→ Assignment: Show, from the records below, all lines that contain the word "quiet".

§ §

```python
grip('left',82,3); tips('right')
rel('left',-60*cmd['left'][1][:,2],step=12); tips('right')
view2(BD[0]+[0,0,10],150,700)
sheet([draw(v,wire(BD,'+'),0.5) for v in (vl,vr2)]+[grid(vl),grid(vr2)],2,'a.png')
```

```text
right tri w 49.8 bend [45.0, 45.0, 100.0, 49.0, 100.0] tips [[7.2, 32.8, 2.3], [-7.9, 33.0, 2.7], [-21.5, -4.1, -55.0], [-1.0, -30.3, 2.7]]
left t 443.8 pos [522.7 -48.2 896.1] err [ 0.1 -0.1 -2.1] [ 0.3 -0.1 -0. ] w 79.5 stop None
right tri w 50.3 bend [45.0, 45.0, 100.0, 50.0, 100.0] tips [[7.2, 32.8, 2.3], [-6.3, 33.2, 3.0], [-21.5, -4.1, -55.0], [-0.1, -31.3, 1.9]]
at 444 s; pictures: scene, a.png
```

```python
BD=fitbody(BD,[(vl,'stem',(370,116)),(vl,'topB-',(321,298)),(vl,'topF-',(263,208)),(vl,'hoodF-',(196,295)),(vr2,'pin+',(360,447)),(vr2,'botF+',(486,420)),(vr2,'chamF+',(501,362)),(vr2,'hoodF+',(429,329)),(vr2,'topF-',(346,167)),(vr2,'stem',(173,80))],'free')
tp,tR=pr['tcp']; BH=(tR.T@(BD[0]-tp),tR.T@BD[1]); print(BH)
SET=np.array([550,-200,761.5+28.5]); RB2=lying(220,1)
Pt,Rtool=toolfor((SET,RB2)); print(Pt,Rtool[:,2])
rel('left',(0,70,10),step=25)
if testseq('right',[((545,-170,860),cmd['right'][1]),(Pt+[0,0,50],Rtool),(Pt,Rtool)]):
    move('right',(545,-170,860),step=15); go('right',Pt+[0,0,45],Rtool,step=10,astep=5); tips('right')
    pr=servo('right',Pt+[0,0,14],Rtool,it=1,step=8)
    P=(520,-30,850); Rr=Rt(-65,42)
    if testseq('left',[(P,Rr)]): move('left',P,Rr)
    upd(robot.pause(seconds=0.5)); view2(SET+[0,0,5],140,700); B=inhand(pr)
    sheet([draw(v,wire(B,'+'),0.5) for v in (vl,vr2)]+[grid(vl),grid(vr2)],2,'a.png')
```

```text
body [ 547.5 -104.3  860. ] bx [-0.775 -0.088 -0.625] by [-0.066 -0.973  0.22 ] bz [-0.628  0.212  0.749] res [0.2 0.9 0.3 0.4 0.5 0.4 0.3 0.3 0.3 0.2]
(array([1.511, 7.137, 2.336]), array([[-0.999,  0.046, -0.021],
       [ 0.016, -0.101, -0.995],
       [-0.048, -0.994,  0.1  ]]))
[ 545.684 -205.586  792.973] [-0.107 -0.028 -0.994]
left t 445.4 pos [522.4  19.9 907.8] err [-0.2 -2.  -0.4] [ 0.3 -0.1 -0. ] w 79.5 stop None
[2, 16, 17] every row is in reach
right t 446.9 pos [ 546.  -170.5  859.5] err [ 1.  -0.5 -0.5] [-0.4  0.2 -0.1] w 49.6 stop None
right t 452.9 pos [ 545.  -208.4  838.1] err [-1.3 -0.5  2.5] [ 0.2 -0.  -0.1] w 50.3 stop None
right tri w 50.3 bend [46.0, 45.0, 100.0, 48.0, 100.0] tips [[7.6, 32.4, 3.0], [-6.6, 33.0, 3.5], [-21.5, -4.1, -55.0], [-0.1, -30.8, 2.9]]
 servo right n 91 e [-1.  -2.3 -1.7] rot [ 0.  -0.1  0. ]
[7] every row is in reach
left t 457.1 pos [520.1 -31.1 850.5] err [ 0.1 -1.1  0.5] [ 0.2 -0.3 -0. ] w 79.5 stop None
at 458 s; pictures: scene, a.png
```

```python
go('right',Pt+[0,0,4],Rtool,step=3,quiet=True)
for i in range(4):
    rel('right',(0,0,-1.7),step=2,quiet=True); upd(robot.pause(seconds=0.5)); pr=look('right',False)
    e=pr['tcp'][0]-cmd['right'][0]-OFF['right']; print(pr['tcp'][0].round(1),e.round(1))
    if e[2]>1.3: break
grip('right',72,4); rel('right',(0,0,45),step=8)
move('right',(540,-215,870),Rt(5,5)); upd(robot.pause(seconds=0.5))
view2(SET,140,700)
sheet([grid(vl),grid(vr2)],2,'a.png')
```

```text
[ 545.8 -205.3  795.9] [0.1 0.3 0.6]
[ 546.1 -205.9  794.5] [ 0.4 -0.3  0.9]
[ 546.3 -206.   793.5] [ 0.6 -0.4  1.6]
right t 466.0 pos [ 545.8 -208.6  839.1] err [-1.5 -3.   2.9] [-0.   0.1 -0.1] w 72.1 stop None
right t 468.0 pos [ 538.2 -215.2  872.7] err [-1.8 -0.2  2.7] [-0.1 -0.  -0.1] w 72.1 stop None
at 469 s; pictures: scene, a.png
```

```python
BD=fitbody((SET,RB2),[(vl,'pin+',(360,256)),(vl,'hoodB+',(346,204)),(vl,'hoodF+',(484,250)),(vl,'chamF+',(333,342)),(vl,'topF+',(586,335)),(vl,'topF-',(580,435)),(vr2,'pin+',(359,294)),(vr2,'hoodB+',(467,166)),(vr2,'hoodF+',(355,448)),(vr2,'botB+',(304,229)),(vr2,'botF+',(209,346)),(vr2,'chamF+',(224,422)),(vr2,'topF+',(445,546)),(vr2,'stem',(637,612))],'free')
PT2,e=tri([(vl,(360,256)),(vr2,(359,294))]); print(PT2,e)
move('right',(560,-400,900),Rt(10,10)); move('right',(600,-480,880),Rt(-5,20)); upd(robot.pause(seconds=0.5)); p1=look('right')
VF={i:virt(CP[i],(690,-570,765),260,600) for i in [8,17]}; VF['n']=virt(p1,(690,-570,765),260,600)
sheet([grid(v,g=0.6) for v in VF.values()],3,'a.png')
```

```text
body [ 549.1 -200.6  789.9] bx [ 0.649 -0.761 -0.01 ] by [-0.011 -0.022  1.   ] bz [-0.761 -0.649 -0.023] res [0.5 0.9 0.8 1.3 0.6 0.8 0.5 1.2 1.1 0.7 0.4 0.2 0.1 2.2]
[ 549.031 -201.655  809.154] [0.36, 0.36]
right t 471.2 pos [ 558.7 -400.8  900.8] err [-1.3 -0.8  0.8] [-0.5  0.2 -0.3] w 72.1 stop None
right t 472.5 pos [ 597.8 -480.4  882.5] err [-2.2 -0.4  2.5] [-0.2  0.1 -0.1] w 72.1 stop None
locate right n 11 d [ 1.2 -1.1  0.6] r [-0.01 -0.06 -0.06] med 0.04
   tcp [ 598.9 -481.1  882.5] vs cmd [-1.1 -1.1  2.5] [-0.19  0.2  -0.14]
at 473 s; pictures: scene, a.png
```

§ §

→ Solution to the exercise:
go('right',Pt+[0,0,4],Rtool,step=3,quiet=True)
    rel('right',(0,0,-1.7),step=2,quiet=True); upd(robot.pause(seconds=0.5)); pr=look('right',False)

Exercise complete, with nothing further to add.